Il est urgent d’investir de l’argent dans la recherche et la collecte de données épidémiologique afin d’avoir une meilleure compréhension de la maladie
Alors certes il existe un centre de référence au CHU de Strasbourg, qui travaille en lien avec le CHRU de Nancy. Mais ce centre se situe plutôt au niveau 2 dans le dispositif prévu par le ministère. Les experts des 5 centres de références comme celui de Strasbourg, sont censés pouvoir prendre en charge les cas cliniques les plus graves, mais surtout avoir suffisamment de recul et d’informations pour faire de la recherche, prévoir des recueils de bonnes pratiques et des évaluations cliniques qui permettront d’améliorer et d’harmoniser la prise en charge des malades de Lyme au niveau national. Pour la députée "il est urgent d’investir de l’argent dans la recherche et la collecte de données épidémiologique afin d’avoir une meilleure compréhension de la maladie".
Plus de recherche en coopération avec les associations de malades
Elle propose notamment de s’inspirer des recherches conduites sur le "covid long" pour améliorer les connaissances sur les troubles chroniques associés à la maladie de Lyme et la création d’un registre régional des personnes qui en souffrent. Enfin, elle suggère fortement que tout ce travail se fasse sans prise de position pour ou contre les "lymes chroniques", mais plutôt en coopération avec les différentes associations de malades comme France Lyme ou Lyme sans frontières ou Chronilyme.
Enfin, il lui parait urgent de « mettre en place des outils de détection des situations d’errance via l’exploitation des données de la CNAM et inciter les ARS à développer une expertise du phénomène ».
Les deux dernières recommandations du rapport vont faire plaisir aux associations de malades car elles préconisent que sur la base de cas cliniques, "on puisse définir une offre thérapeutique initiale permettant de traiter les patients affectés par une symptomatologie somatique persistante, et garantir son remboursement par la sécurité sociale". Ce qui est loin d’être le cas aujourd’hui . Une situation qui pousse de nombreux malades, notamment en Moselle Est ou dans les Vosges qui recensent le plus grand nombre de personnes piquées par les tiques ( plus de 5000 par an en Grand-Est) , à aller se faire soigner de l’autre côté de la frontière chez nos voisins allemands, pour des sommes parfois exorbitantes.

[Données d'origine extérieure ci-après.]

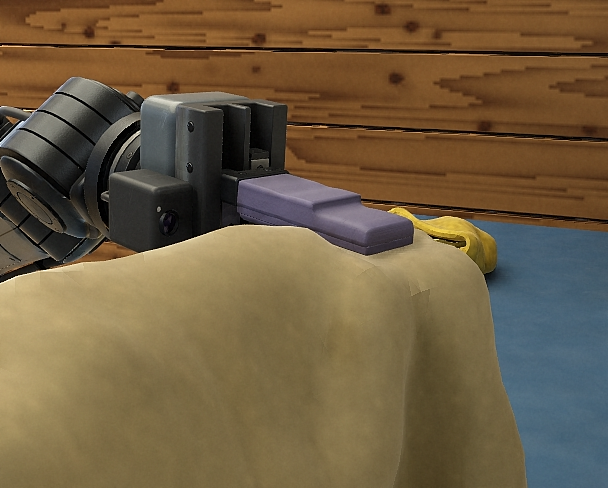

Pour Nicole Trisse, "la France doit pouvoir proposer un parcours de soin et une prise en charge digne de ce nom aux malades de Lyme ou de quelconque maladies vectorielle véhiculée par les tiques" ( car il y a d’autres maladies que la borréliose…). Une prise en charge psychologique lui parait également indispensable pour permettre aux patients de retrouver une vie normale. Car les symptômes parfois divers, diffus et pourtant très invalidants, finissent par avoir un effet délétère sur le mental.
Elle rappelle l’urgence de la situation qui coûte déjà très cher au système de santé, entre l’errance médical et les arrêts maladie pour ceux qui ont des problèmes graves neurologiques. Plus de 900 personnes ont été hospitalisées dans ce cadre en 2019, pour notamment des problèmes cardiaques.
Nisole Trisse a reçu l’assurance du Président Emmanuel Macron pour le financement de recherches sur les maladies vectorielles et s’en réjouit. Des groupes de travail se basant sur le rapport devraient avoir lieu dès l’automne.